These smoking bans sprouting up all over the country have become ridiculous. Perhaps what we really need to do is to outlaw smoking altogether, make it illegal even to possess any tobacco product. After all, it has worked so well in controlling drugs.

First, though, we might want to revisit the history of the eighteenth and twenty-first amendments to our Constitution.

No, instead of the majority forcing its will upon the entire population, there is a marketplace-driven answer to the problems of non-smokers having to deal with cigarette smoke and of smokers having to abide by the wishes of non-smokers.

First of all, let me make my motives clear.

The last time I smoked a cigarette was when a buddy sneaked a pack to an overnight campout in the woods near where we lived. I was 15 years old at the time and decided afterward that I did not want to follow that route.

Once I moved out of a smoke-filled home, my lungs and my senses came to appreciate that decision and the clear air that accompanied it.

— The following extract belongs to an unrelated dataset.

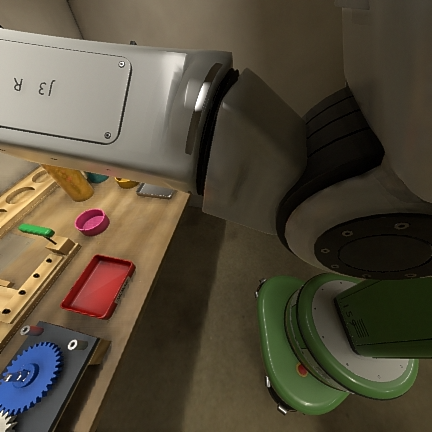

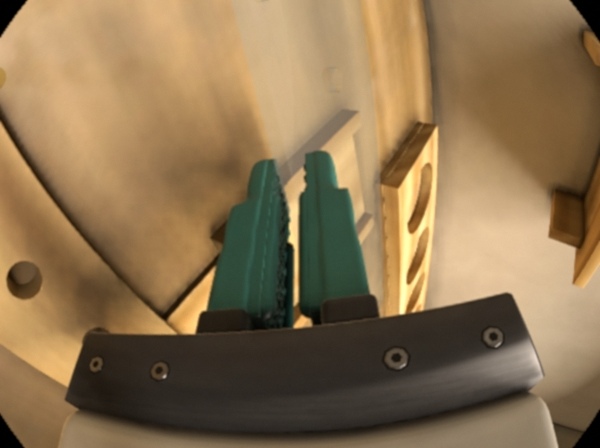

As workplaces began controlling smoking and restaurants started offering smoke-free dining (both performed under duress, perhaps), I fell in love with the absence of nicotine-laden air.

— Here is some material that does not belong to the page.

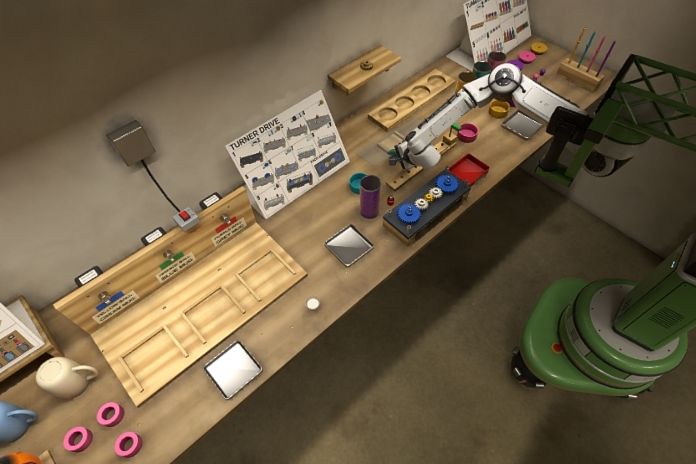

In spite of that, however, and even after watching the ill effects smoking has had on my parents, I cannot align myself with those who feel they must force their desires on everyone else. I will do whatever I can to talk people out of smoking in the first place or to help them quit, but I will not order them to do so.

“OK,” you ask, “what is it that you think we should do?”

Let the marketplace decide.

FOLLOW THE MONEY

I propose two ordinances, perhaps even statewide laws.

First, every restaurant or bar or dance hall must decide if it wishes to allow smoking or to be smoke-free. There won’t even be any divided areas allowed because non-smokers have too often had to endure invading smoke while in purported non-smoking areas. It’s either a smoking restaurant or a non-smoking restaurant.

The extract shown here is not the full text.